Tom Gallagher, Foreign Service officer who quit to live as openly gay, dies at 77
In July 1975, the U.S. Civil Service Commission reversed long-standing policies that effectively prohibited gays from working in government. There had been no explicit ban, but reportedly hundreds of men and women over the decades had seen their careers ruined on the grounds of immoral conduct at the first hint of their sexual identities being exposed.

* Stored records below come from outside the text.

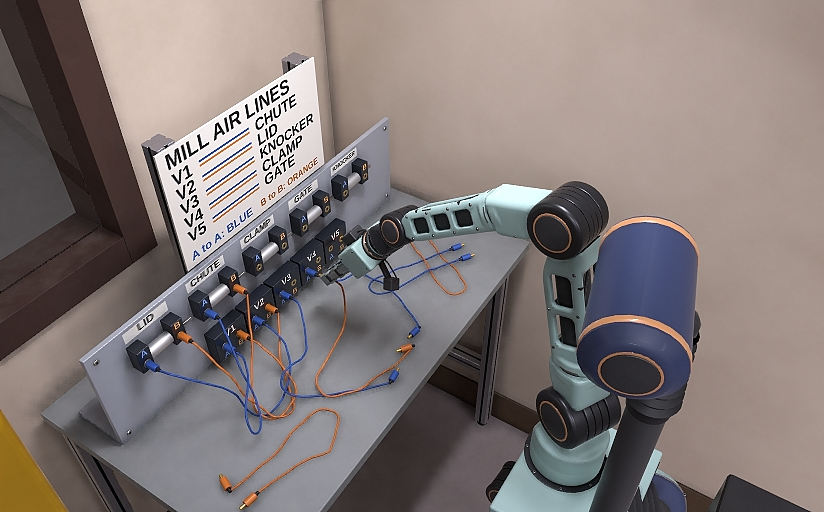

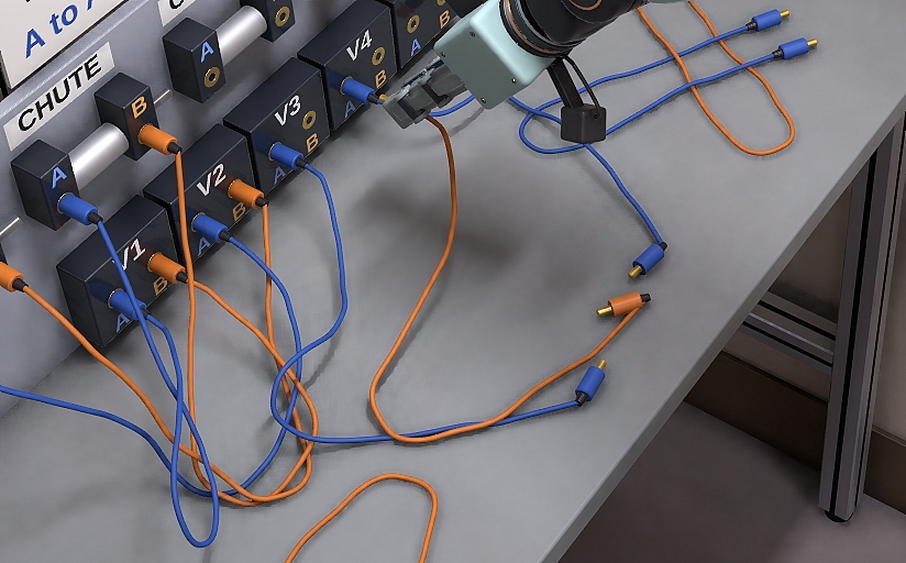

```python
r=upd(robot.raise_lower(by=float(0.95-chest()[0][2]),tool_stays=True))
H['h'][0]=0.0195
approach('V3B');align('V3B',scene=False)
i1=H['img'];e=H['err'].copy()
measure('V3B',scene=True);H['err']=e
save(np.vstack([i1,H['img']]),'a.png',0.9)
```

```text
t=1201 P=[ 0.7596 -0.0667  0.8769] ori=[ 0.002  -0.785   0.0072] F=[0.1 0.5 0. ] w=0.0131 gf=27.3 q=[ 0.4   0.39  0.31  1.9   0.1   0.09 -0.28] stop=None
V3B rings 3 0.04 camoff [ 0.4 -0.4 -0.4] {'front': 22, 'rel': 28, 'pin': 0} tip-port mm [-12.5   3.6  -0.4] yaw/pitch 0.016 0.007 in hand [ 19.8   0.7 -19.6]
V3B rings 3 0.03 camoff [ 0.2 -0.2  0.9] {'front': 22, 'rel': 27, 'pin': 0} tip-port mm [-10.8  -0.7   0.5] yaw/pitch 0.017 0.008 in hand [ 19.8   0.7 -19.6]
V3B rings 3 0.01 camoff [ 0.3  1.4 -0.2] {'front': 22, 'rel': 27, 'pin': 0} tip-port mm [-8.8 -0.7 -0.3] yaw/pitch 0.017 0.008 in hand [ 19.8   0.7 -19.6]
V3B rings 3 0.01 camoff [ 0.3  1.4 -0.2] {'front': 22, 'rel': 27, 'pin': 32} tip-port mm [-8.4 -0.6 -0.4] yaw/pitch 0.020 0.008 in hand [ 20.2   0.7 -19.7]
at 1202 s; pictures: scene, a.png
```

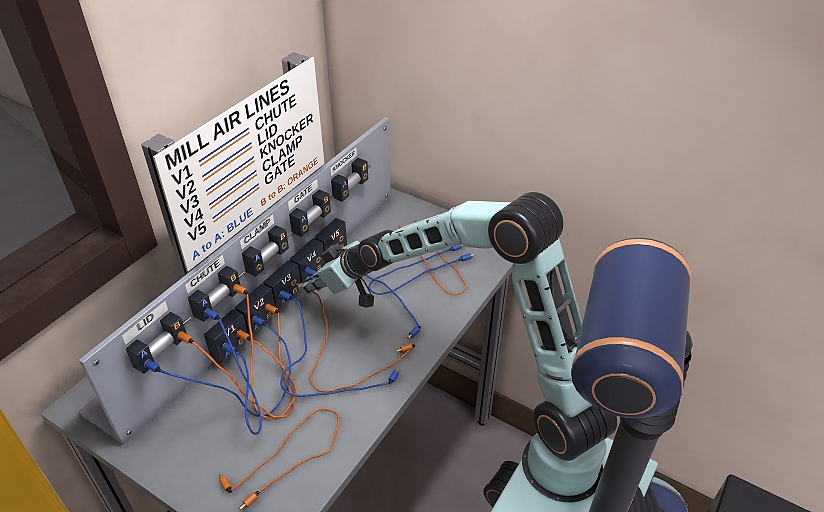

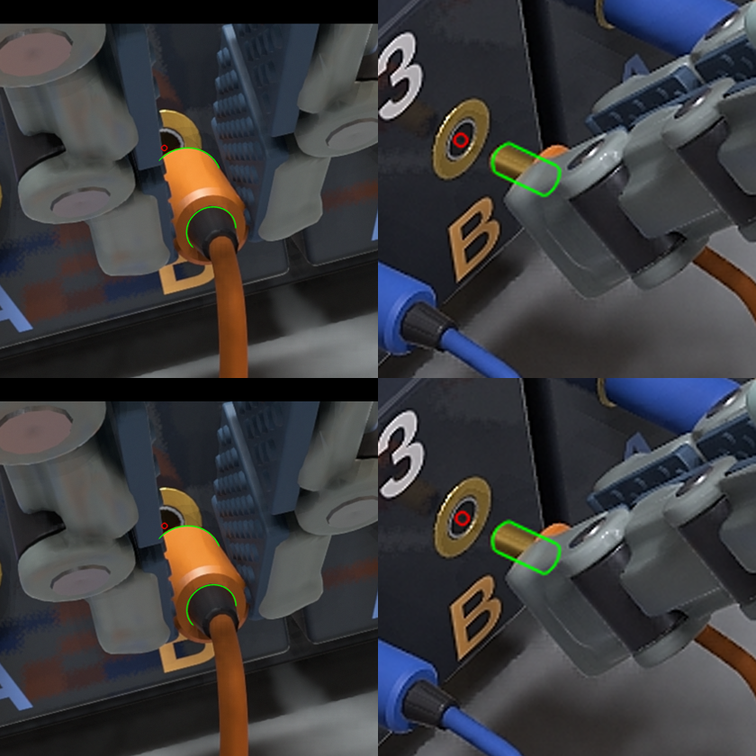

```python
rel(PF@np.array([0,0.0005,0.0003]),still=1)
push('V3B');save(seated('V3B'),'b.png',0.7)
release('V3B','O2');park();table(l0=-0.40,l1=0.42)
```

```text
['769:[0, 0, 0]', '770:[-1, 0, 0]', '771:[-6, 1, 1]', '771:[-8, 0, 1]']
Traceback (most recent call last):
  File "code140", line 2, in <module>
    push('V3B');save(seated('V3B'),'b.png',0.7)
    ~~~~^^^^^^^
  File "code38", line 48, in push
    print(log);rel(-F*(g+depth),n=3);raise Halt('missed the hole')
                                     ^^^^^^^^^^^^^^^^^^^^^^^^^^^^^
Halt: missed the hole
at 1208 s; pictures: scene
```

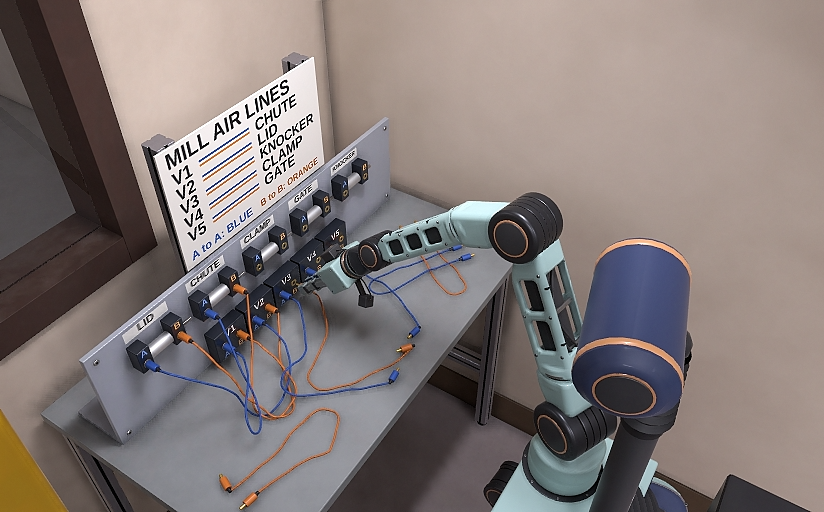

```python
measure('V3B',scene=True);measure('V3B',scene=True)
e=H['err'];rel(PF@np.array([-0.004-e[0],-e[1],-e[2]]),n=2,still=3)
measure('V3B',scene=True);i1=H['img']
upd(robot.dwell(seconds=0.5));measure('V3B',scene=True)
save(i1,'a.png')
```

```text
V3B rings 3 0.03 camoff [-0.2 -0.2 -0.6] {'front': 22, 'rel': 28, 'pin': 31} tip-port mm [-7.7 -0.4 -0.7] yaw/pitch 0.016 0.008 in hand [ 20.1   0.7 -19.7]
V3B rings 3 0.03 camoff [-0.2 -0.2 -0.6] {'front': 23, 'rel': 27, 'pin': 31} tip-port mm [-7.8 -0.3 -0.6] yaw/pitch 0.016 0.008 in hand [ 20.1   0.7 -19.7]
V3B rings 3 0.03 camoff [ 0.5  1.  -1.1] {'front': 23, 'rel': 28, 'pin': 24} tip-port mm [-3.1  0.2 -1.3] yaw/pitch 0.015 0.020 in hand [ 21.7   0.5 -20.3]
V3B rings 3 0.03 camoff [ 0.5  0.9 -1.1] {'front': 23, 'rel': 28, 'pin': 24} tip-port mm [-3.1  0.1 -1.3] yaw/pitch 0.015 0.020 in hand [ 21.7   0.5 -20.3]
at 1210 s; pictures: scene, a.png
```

Gay activists hailed as a victory the commissions ruling, which followed a federal-court decision, but it did not cover such agencies as the Secret Service, the FBI or the Foreign Service, which are administered separately. Gays in those bureaus were believed to be more susceptible to blackmail security risks given the sensitivity of their jobs, especially in an era when psychiatrists had only just declassified homosexuality as a mental disorder.
Three months after the commissions ruling, amid his increasingly difficult struggle with being forced to muffle his sexuality, 35-year-old Foreign Service officer Tom Gallagher attended a Washington gathering of the Gay Activist Alliance. He served on a panel titled Gays as Federal Employees and that included Franklin E. Kameny, a gay Army Map Service astronomer who had been fired in 1957 and subsequently spearheaded the Washington-area gay rights movement.
The panel proved to be what Mr. Gallagher, who died July 8 at 77, called his coming out party.